There were suits, kids, fresh-faced youngsters from out of town come to find out how long their wide-eyed looks would last before the poison of the city destroyed their dreams, a sprinkling of metahumans and Hispanics mostly doomed to suffer indifference or outright hatred, a couple of guys who were obviously racing to find out which they could destroy first, their bodies with steroids or their minds with essence-the usual panoply of folks.

It’s been cleaned up, though, Serrin thought. Security didn’t take long to pounce on any wino or other wretched soul with terminal despair who might still think he could drift in here. Those for whom it all had become too much, who would burst into tears, begging any stranger, “Got a cigarette, oh, any damned brand,” just to have something to say. Just to get a glance, a touch of a hand, a chance word or two in reply.

Serrin hated Manhattan. Its soul was deader than any city he’d ever known. It swept away its poor and hopeless, its disabled, handicapped, troubled people, its blacks and Hispanics and Puerto Ricans into decayed sumps of suburbs-if they were lucky.

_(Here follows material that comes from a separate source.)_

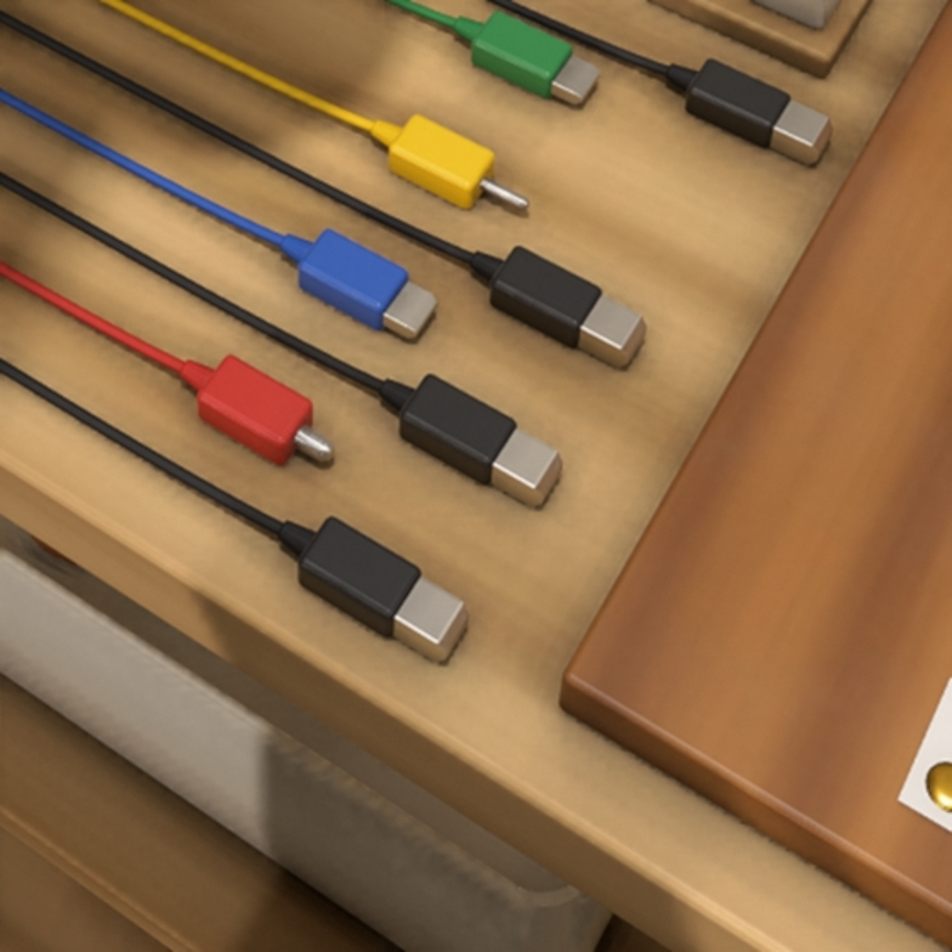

What about the street shamans? he wondered. How could any totem breathe life into a soul when the very essence of a place was dead?

“A dollar for your thoughts.” Looking over his shoulder at the woman who sat down beside him, he suddenly broke into a broad, beaming smile.

Barbara! What are you doing here?”

“I could ask you the same! I'm just finishing college.”

“Hey, that’s great!” He was genuinely delighted. “And how is delightful Lafayette? And Judy?”

They had met in Serrin’s birthplace, not long after he’d been shot up bad in the Renraku business. For some reason, he’d decided to use a little of the money they’d paid him to spend a few weeks in the place of his birth. Not that he had any roots there; his parents had traveled too widely and too often for that. It was just to see what the city was like.